The possibility of recurrence, which may appear as reinfection following treatment or as a delayed relapse after reaching SVR, is one challenge to expanding HCV treatment. Individuals who participate in ongoing high-risk activities, such as injecting drug users (IDUs), are particularly vulnerable due to their increased likelihood of reinfection. A meta-analysis study showed that the 5-year recurrence risk for HCV low-risk patients was 0.95%, with a pooled recurrence rate of 1.85 per 1000 person-years of follow-up (PYFU). On the other hand, the 5-year recurrence risk for high-risk patients was 10.67% due to a considerably higher pooled recurrence rate of 22.32 per 1000 PYFU (7). In our study, none of the patients who finished DAA treatment had a recurrence during the follow-up period. Our findings contrast with several previous studies reporting recurrence rates in HCV patients. For example, a study by Huang et al. found that for low-risk patients, the pooled recurrence rate was 0.89/1000 PYFU. For high-risk patients, the pooled recurrence rate was 29.37/1000 PYFU (8). The differences between our study and other studies can be explained by human genetic makeup, viral genotypes, and the treatment regimen used.
Additionally, our research supports other studies that emphasized that the lack of coinfections can significantly predict long-term treatment success (9, 10). Furthermore, efficient post-treatment management and compliance with preventive measures may have played a role in the zero-reinfection rate observed in our group.

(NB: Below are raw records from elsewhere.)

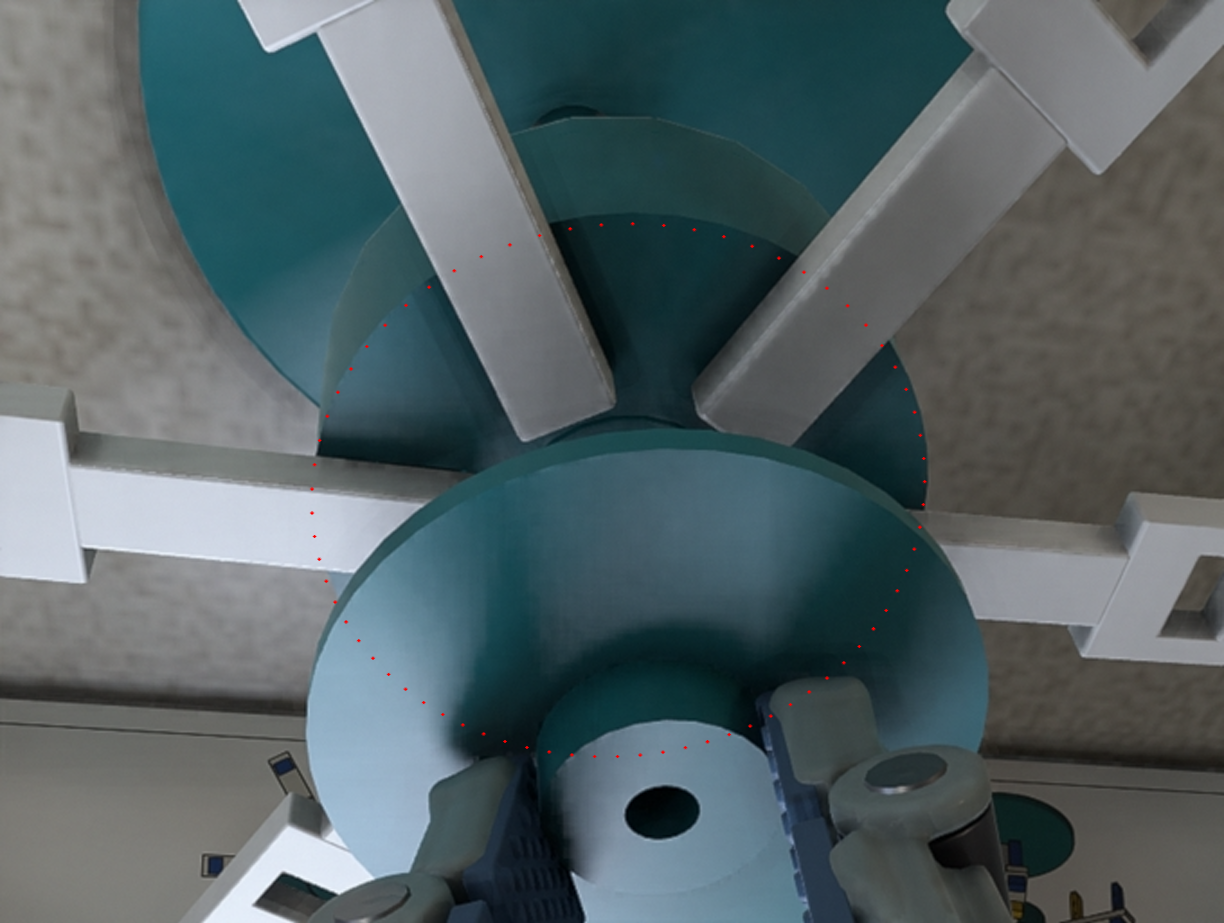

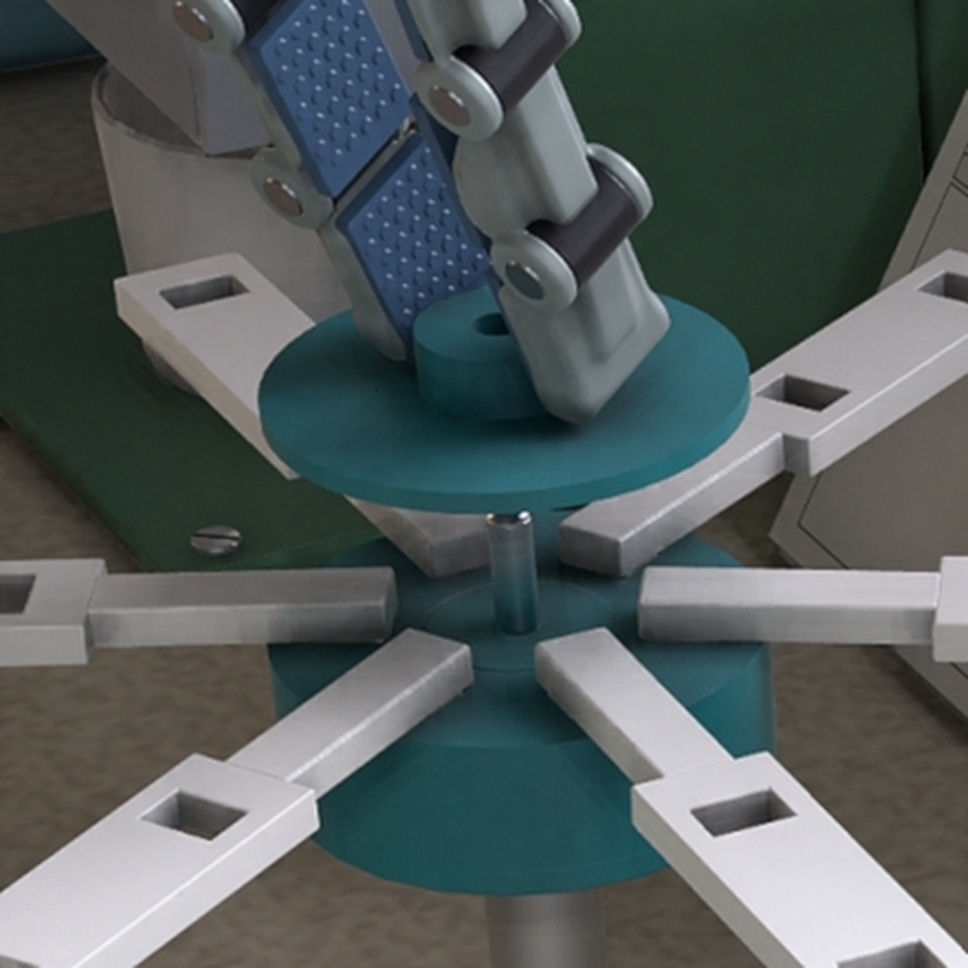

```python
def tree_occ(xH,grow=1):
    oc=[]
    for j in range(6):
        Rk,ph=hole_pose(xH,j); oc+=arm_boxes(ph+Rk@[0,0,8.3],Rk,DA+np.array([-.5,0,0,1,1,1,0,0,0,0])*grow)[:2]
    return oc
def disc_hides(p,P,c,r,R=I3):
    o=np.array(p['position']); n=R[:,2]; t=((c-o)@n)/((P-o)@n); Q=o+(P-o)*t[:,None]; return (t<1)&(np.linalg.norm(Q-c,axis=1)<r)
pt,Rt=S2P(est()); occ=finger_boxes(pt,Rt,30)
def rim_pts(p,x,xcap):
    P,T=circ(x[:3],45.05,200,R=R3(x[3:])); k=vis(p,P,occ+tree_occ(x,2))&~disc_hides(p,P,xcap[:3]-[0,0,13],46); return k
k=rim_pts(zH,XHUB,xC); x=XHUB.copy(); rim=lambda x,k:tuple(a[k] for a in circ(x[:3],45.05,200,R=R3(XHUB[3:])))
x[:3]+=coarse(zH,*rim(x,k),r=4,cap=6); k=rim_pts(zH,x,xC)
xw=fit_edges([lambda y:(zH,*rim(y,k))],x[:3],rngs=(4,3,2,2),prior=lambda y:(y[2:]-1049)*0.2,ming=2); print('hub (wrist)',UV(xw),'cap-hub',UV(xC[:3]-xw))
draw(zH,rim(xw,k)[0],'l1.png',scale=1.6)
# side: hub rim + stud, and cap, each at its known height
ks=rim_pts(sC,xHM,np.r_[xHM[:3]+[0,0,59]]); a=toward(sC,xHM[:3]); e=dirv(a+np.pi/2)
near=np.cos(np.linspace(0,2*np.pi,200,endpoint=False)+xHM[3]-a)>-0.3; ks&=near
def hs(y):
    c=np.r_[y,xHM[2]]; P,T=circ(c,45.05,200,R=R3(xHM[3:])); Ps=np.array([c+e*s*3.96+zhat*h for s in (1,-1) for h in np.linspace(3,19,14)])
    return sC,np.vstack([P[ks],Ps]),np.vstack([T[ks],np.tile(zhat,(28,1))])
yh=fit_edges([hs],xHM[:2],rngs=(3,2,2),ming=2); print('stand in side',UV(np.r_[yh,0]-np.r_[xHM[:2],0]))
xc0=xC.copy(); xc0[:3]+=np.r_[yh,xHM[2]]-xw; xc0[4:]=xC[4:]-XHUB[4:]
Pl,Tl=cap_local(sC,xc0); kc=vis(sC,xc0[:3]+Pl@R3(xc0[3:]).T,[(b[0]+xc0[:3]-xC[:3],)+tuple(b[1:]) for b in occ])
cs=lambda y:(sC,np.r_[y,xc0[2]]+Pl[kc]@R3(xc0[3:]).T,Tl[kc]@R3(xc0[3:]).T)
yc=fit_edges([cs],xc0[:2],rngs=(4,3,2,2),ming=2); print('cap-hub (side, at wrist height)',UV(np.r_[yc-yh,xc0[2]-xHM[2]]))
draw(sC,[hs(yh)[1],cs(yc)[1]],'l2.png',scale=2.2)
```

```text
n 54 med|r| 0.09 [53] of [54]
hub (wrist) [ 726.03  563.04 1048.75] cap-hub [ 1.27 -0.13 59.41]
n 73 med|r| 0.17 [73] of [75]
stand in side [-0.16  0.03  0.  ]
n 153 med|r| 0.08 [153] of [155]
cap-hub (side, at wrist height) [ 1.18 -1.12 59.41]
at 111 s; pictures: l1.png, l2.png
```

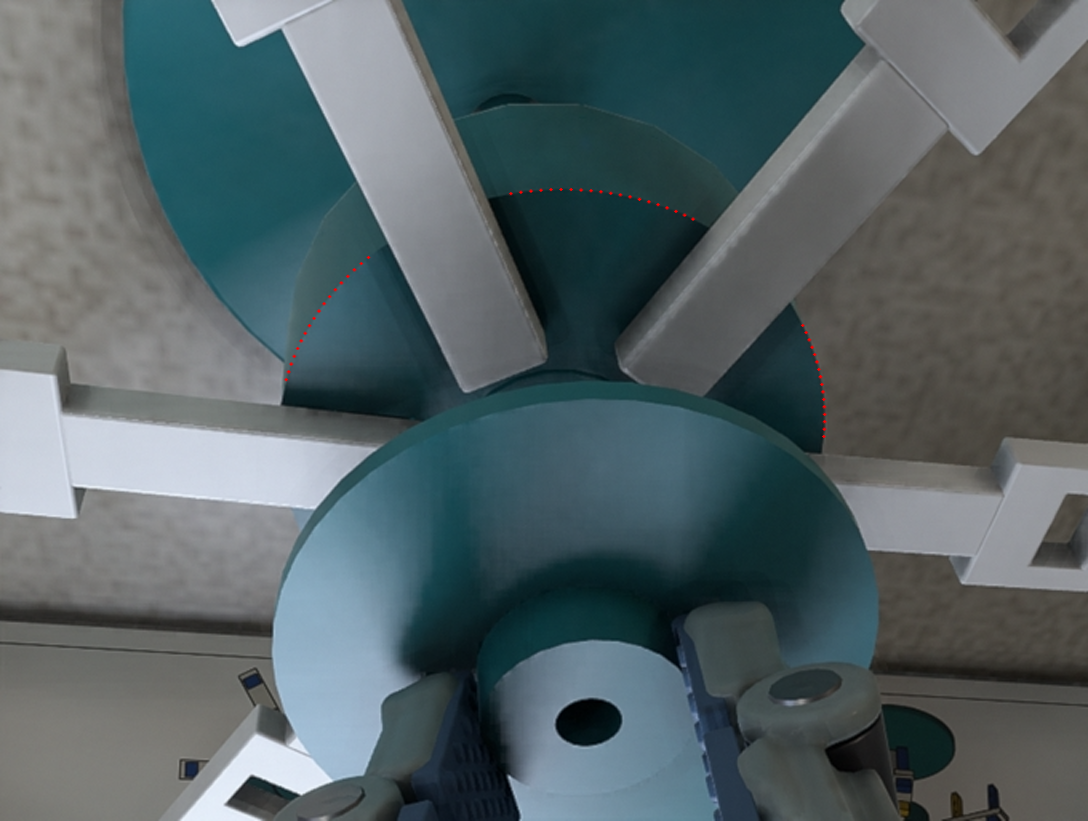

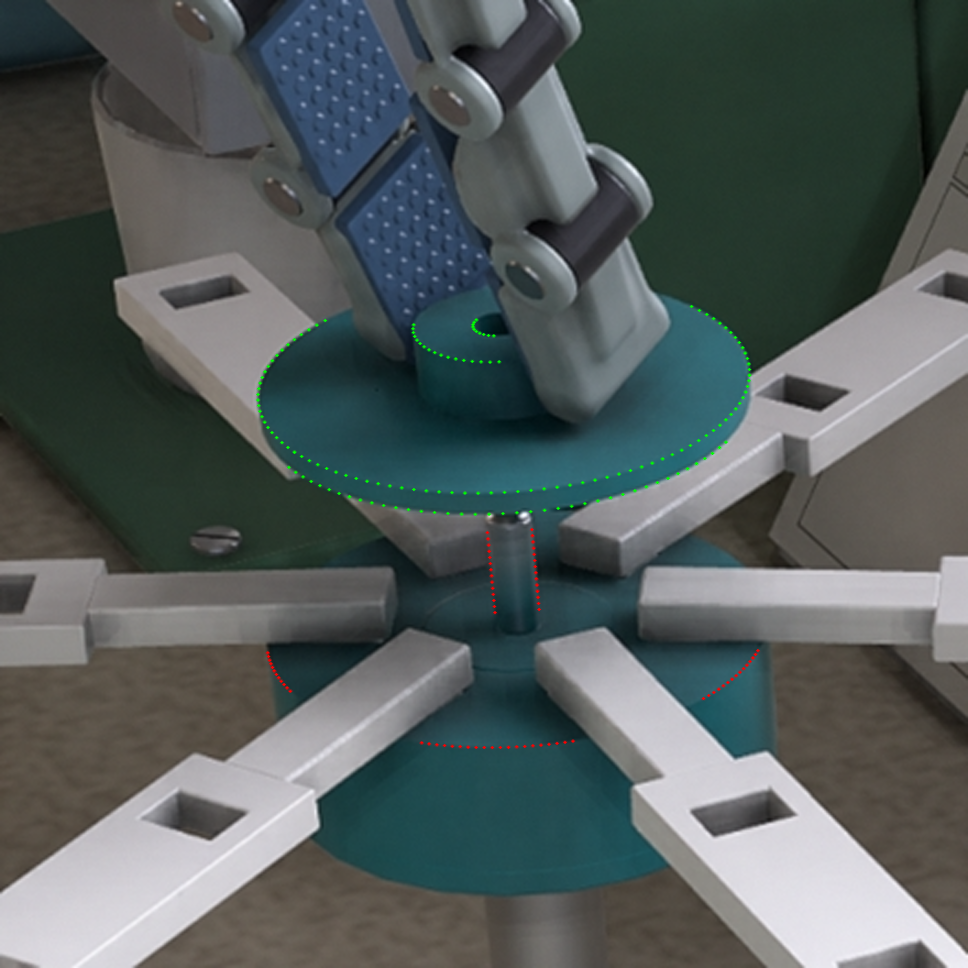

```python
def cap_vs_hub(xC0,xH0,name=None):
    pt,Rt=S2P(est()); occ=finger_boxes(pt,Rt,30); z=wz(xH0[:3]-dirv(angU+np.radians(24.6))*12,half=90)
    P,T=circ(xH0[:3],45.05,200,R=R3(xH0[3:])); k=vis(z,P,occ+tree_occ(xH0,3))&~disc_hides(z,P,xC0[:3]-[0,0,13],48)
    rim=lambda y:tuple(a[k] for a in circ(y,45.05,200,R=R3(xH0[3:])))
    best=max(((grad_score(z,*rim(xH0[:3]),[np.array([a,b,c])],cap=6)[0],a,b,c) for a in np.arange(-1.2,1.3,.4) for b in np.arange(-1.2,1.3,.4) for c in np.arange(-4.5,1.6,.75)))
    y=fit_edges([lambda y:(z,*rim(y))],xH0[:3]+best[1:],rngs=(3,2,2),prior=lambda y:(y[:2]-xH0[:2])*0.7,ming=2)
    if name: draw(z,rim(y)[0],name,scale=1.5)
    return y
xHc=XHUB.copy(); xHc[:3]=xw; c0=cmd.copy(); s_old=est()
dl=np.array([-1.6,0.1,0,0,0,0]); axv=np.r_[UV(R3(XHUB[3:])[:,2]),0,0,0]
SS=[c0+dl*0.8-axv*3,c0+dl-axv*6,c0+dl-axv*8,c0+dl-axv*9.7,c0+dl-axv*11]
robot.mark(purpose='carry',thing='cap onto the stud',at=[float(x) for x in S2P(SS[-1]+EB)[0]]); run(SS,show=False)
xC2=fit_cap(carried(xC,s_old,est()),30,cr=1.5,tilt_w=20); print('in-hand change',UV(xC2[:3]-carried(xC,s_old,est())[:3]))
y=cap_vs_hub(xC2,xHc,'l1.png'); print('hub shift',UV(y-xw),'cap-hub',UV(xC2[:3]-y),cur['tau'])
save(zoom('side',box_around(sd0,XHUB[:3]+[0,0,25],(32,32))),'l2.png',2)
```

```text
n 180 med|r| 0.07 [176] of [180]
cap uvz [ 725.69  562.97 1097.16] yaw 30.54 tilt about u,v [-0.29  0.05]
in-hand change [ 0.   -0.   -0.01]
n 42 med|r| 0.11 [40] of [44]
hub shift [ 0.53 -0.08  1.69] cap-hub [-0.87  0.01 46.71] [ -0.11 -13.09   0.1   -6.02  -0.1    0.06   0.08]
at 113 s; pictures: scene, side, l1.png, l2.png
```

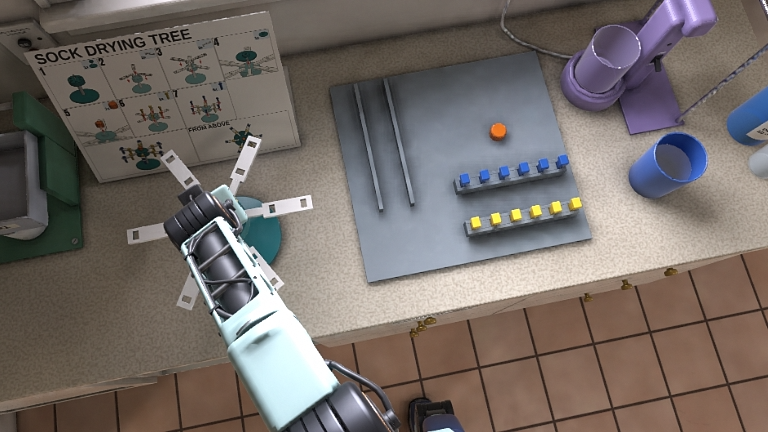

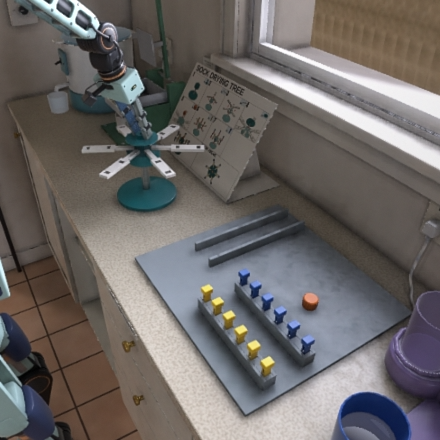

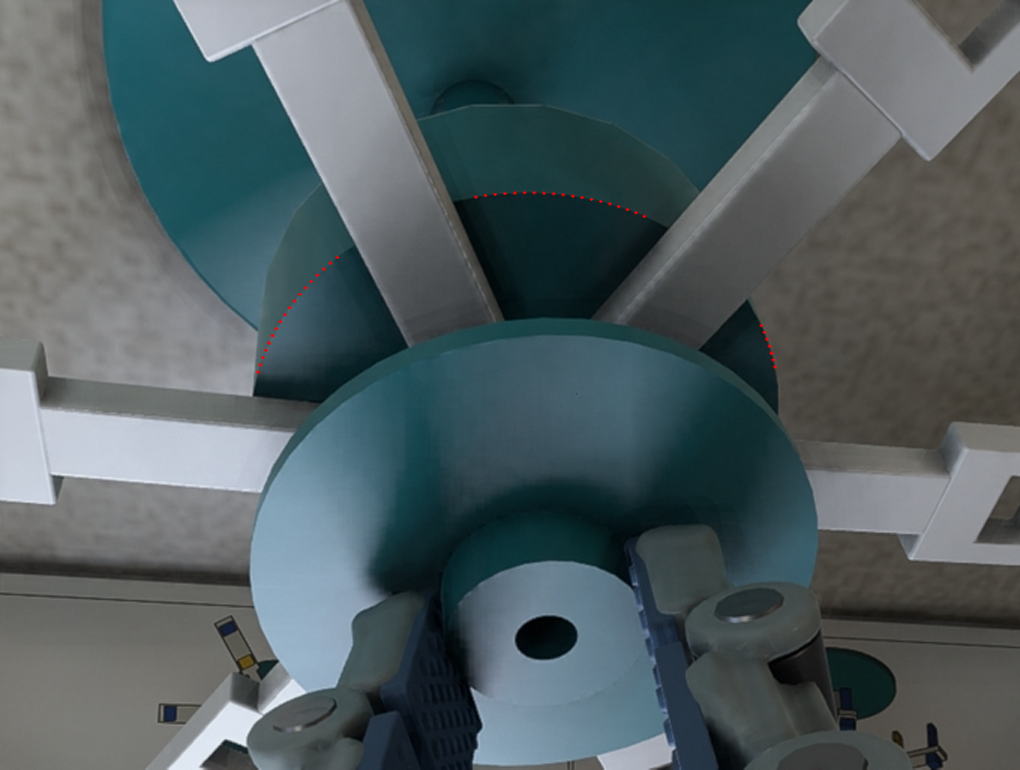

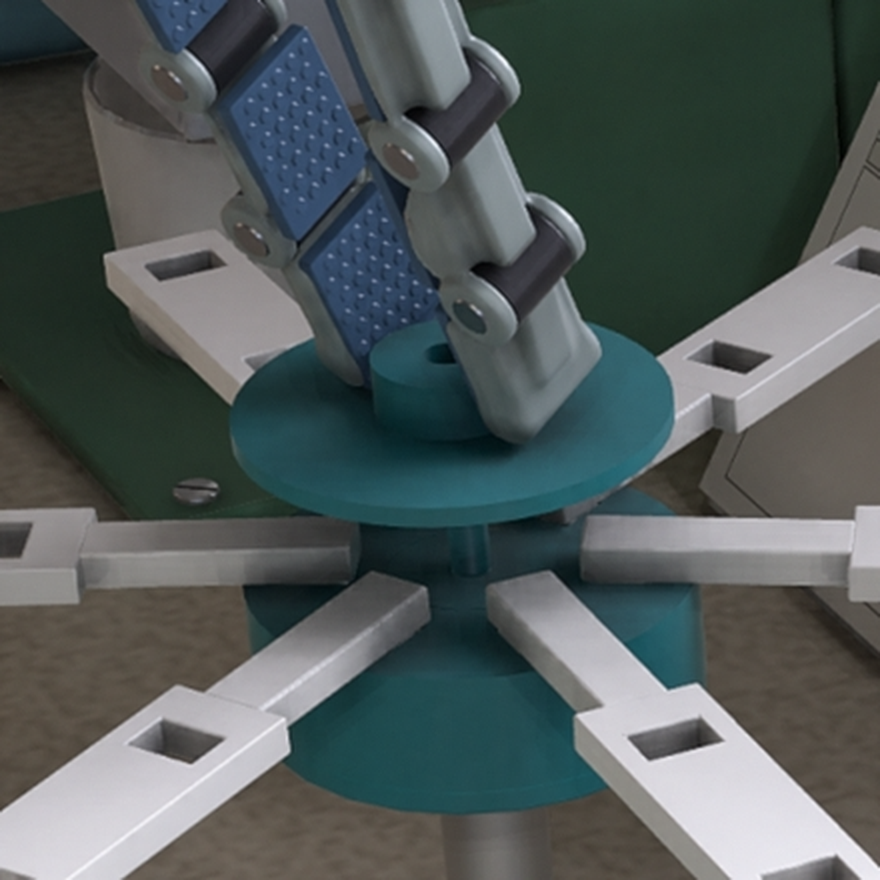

Our study has limitations. Firstly, we recruited patients without high-risk behaviors, which may limit generalizability. However, the study allowed for a focused analysis of relapse in a well-defined group. Secondly, the small sample size and lack of patient diversity make it difficult to generalize the results. However, we included all the patients we received during the study period, and we believe that it reflects real-world outcomes with minimal selection bias. Finally, being a single-center study may limit external applicability, but the study provides important long-term data from a unique population.
5.1. Conclusions
Our research showed that there were no instances of HCV recurrence or reinfection in patients who received treatment with DAAs. These results underscore the strong effectiveness of DAAs in attaining a SVR and avoiding recurrence. The findings are optimistic, despite the limited sample size and the possibility that our group represents a lower-risk subset of HCV patients. Future research with larger and more diverse populations is warranted to confirm these results and to further elucidate the factors that contribute to the durability of SVR over extended periods. Further investigation involving larger groups and extended follow-up times is crucial to better understand the long-lasting effects of DAAs in the Iraqi population. In particular, studies that include patients with co-morbidities and HBV co-infection would be valuable. Additionally, genomic and immunological studies may help identify host or viral factors associated with long-term treatment success or relapse. Future research with larger sample sizes, particularly targeting high-risk populations, could help to enhance these findings.